Pas facile de circuler, car la foule est compacte. Parfois, on peut passer par une petite porte dans les grillages et une heure plus tard, ce n’est plus possible. Je peux néanmoins m’approcher des rails de sécurité et jouir d’une vue ultra spectaculaire. Les voitures me frôlent et le son assourdissant des moteurs fait vibrer ma poitrine.
Rencontre sympathique avec Mansell
Je profite du calme de l’heure du midi pour l’introduire, très discrètement, dans la ligne des puits, car je n’y ai pas accès. Je vais voir Mansell, me présente, lui explique notre projet qui l’intéresse vraiment. J’ai juste le temps de lui donner nos coordonnées à Montréal avant de me faire expulser par un officiel pas super sympathique.
Il commence à pleuvoir et cela signifie que la grille de départ sera établie à partir des temps réalisés vendredi. Si les Renault turbo d’Alain Prost et René Arnoux monopolisent la première ligne, Keke Rosberg est le plus rapide des concurrents à moteurs atmosphériques avec une cinquième place. C’est la désillusion chez McLaren, car Niki Lauda et John Watson ne sont pas qualifiés !

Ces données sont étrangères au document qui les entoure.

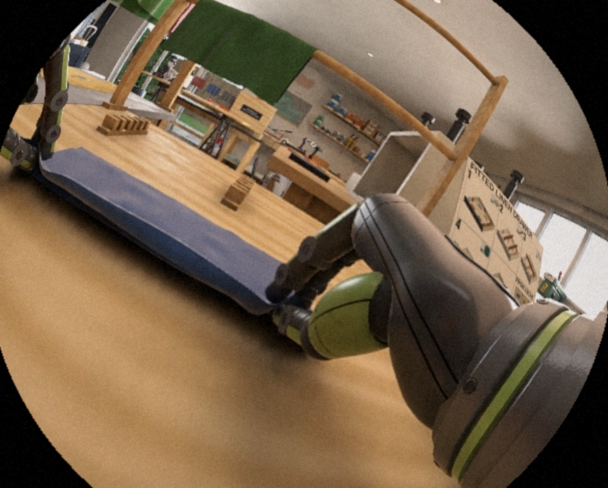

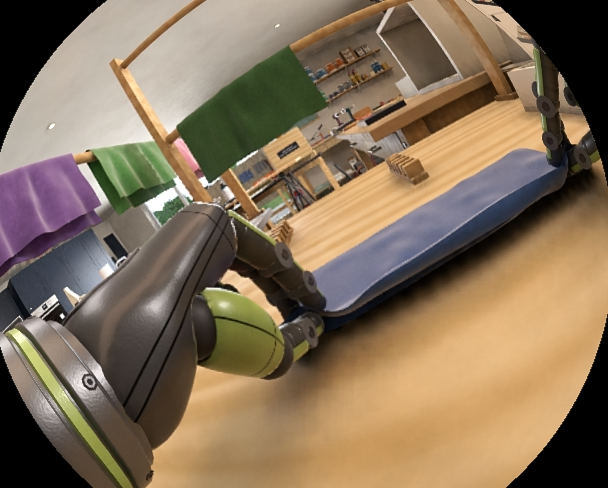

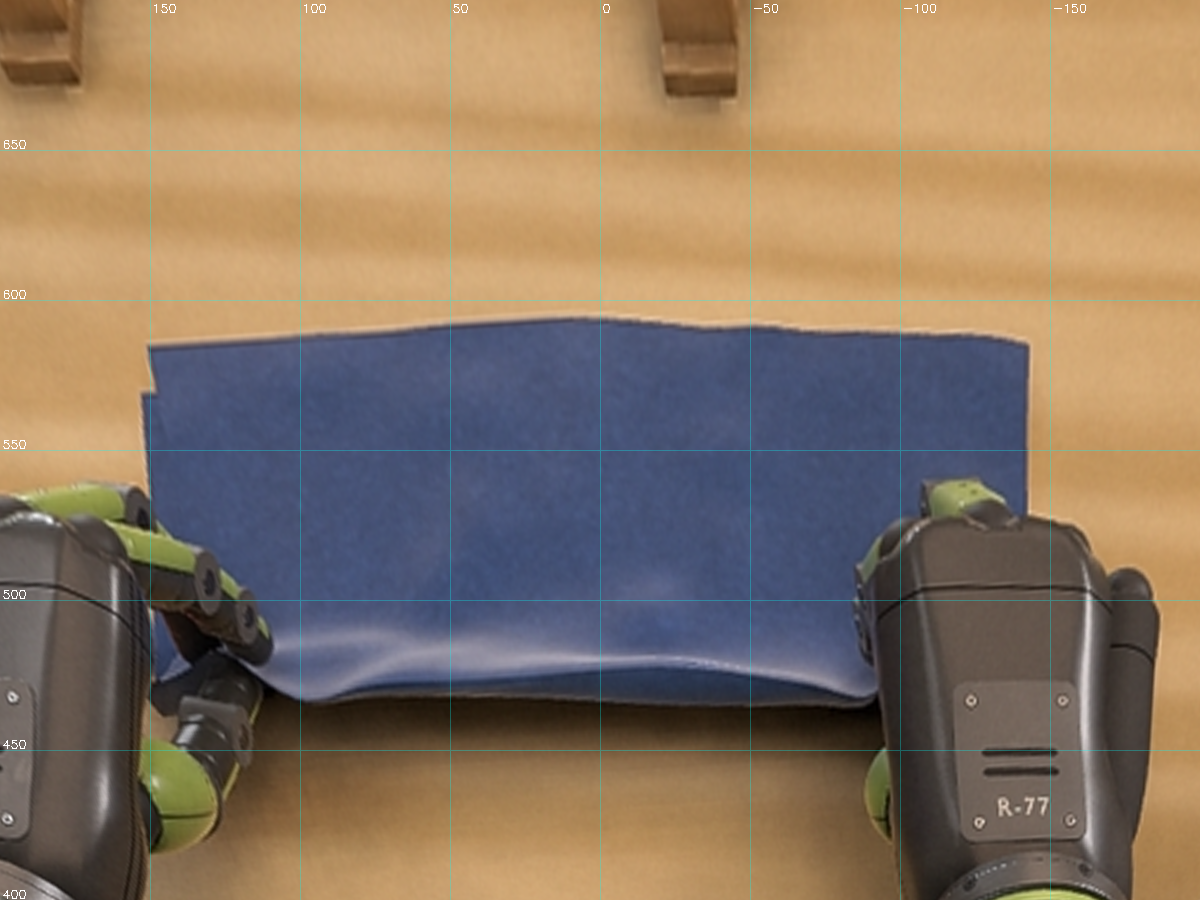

Je suis de retour à Monaco dimanche pour assister à la course de Formule 3 à laquelle participe notre compatriote Allen Berg au volant d’une voiture de l’écurie d’Eddie Jordan. Qualifié 14e, il est remonté en 11e position avant d’être victime d’un accrochage sur la piste détrempée.
Une autre averse tombe durant l’heure du midi et sur la grille des F1, tout le monde se demande s’il faut monter des pneus pluie ou des slicks, car le vent souffle et la pluie a presque cessée. Quelques rares pilotes, dont Rosberg, choisissent de prendre le départ en pneus lisses.
Je suis installé au virage en épingle de la Rascasse pour profiter d’une superbe vue dégagée sur les voitures. Le départ est donné et c’est avec stupéfaction que je constate que c’est Rosberg qui mène la meute lorsqu'elle passe devant moi ! Même si la piste est encore humide, Keke lance sa Williams dans les virages et elle dérape comme si elle roulait sur de la glace ! Les glissades de Rosberg, effectuées à grands coups d’accélérateur, sont réellement impressionnantes. C’est comme s’il était revenu en Formule Atlantique !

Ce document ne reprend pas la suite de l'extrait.